The expression on the old man’s face led Rod to believe he’d hoped for more. “Forgive him, Roderick,” he said, grabbing his forearm again. “Deja ir el pasado.”
Let the past go…. “That’s what I’m trying to do. Only I want him to go with it.”
“That’s not what she hoped for you.”
A pickup began to move in the clearing. Someone was starting work. Roderick couldn’t put off his departure any longer without risking some type of confrontation. He didn’t want to hear what Jorge was trying to tell him, anyway. Just because his mother wouldn’t give up on Bruce didn’t mean he’d hang on till the bitter end. “It was great to see you,” he said, and covered Jorge’s hand with his own.
Jorge nodded but seemed troubled as Rod backed up and headed out. Fortunately, the person in the pickup had taken the opposite direction, toward the lettuce fields. Was it his father or one of his half brothers driving? Rod couldn’t tell. He could see only the taillights, back bumper and the dust kicked up by the tires.
He imagined confronting Stuart or Patrick now that he was older. He wanted them to demand he step out of the way, willing to take them both on at once, just as they’d always preferred. But…what was the point? He wouldn’t feel any better afterward. That wasn’t the kind of man he wanted to be.
Forget them, he told himself. But he’d been telling himself that for so long, it’d lost all meaning.

When the phone awakened Sophia from a dead sleep, her heart nearly seized in her chest. She was sure it was one of her officers or county dispatch, calling to inform her that more people had been killed. But a second later, the sound repeated itself and she breathed a sigh of relief. She’d been dreaming. It wasn’t the phone. Someone was at the door.
With a groan, she rolled out of bed and went into the living room of her little one-bedroom hacienda-style house. There, she leaned against the door, squinting to see through the peephole.
It was Starkey. As usual, he was wearing his leather vest—or cut as they called it—with the patches that held so much significance for him, jeans and biker boots. His blond hair and his mustache, which was a shade darker than his hair, were longer than when she’d last seen him. He’d also put on a few pounds—but he wasn’t fat. His biceps bulged when he crossed his arms. And he had a new tattoo to add to the skull and all the others: FTW.
She didn’t plan to ask what it stood for. She already knew she wouldn’t approve.
“Give me a minute.” She hurried back to her bedroom so she could grab a robe to cover her T-shirt and men’s boxers. Then she let him in. “Hey, what’s up?”
His eyes ran over her disheveled hair, her robe, which she’d had for so long he probably recognized it from when they were dating nine years ago, her bare feet. “You okay?”
“Yeah, fine. Why?”
“I got a call from you last night. I got three, actually. But no messages.”

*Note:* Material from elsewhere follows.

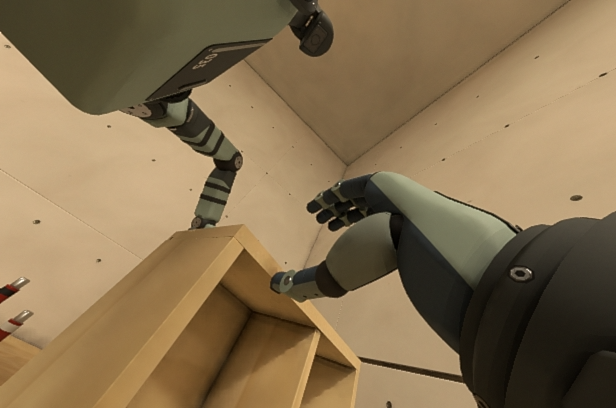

Three calls? She’d tried to reach him from Mexico, but she’d been out of network range…. “I was hoping to speak to Rafe, but—”
“At one in the morning?”
“No, earlier,” she lied. “Your number was in my recent call history. I must’ve pocket-dialed you.”

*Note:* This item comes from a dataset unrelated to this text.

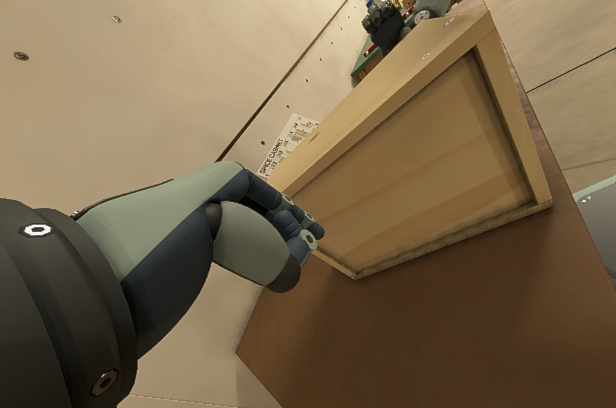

“Fortunately, I didn’t hear it ring, or I would’ve gone nuts wondering why you wouldn’t say anything. I was at a party and the music was too damn loud.”

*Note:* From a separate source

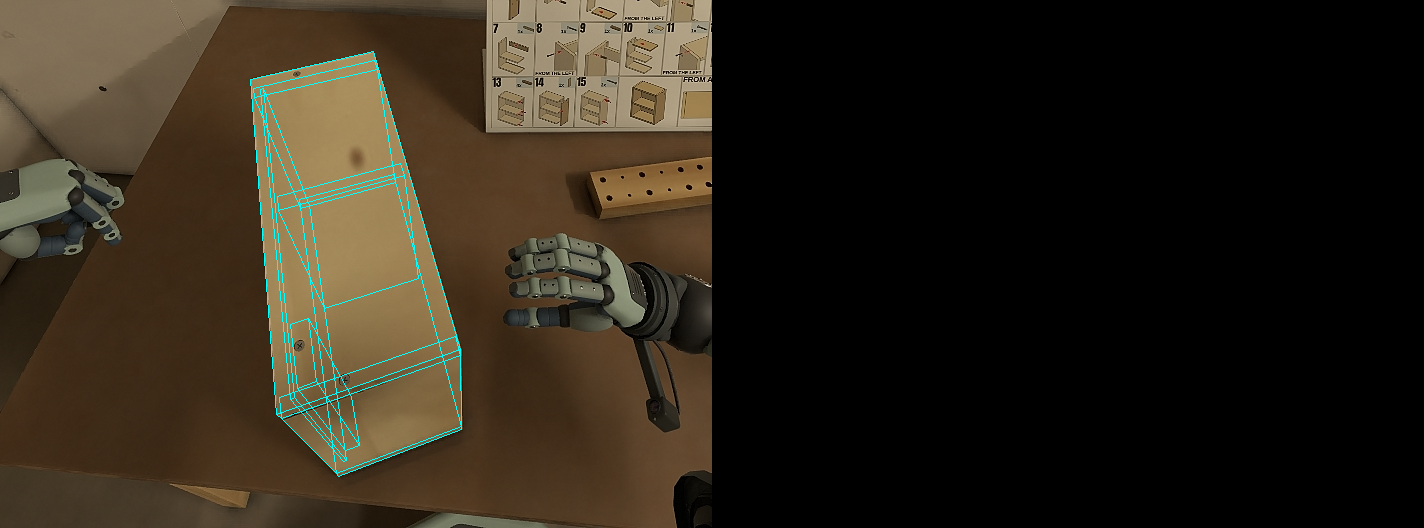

She was glad of that. If he’d been aware of her calls, he would’ve been waiting for her when she got home last night, and she might’ve had to arrest him for driving under the influence. If he’d been at a party, there was no way he’d been drinking soda.
“What did you want with Rafe?” he asked.
“Just checking in, seeing how the week’s going for him.” She didn’t usually lie, and already she’d lied twice. But now that she was out of Naco, she didn’t really want to explain that she’d turned to him in her hour of need, so to speak. He’d take that to mean more than it did.
“He’s fine. At some camp with a friend. Won’t be back for four days.”
Some camp? He didn’t know which one? This was part of her problem with Starkey. He was a loving father but he didn’t pay much attention to the kind of details most parents considered important. “Which friend?” Did he know that much?
“Chase LaBreque.”
Sophia had heard Rafe talk about Chase and wasn’t so sure he was the best influence. But Rafe was being raised by a Hells Angel, so if she was worried about any example, it should be that one. Regardless, she had no right to complain. She was lucky Starkey allowed her to be involved with Rafe. He wasn’t pleased that she’d gone into law enforcement, felt it put him at risk just to associate with her. The others in the club were obviously unhappy that she was part of his life. They, too, would’ve preferred Leonard Taylor to be chief of police. Leonard was one of the good ol’ boys who turned a blind eye to certain activities Sophia was unwilling to ignore.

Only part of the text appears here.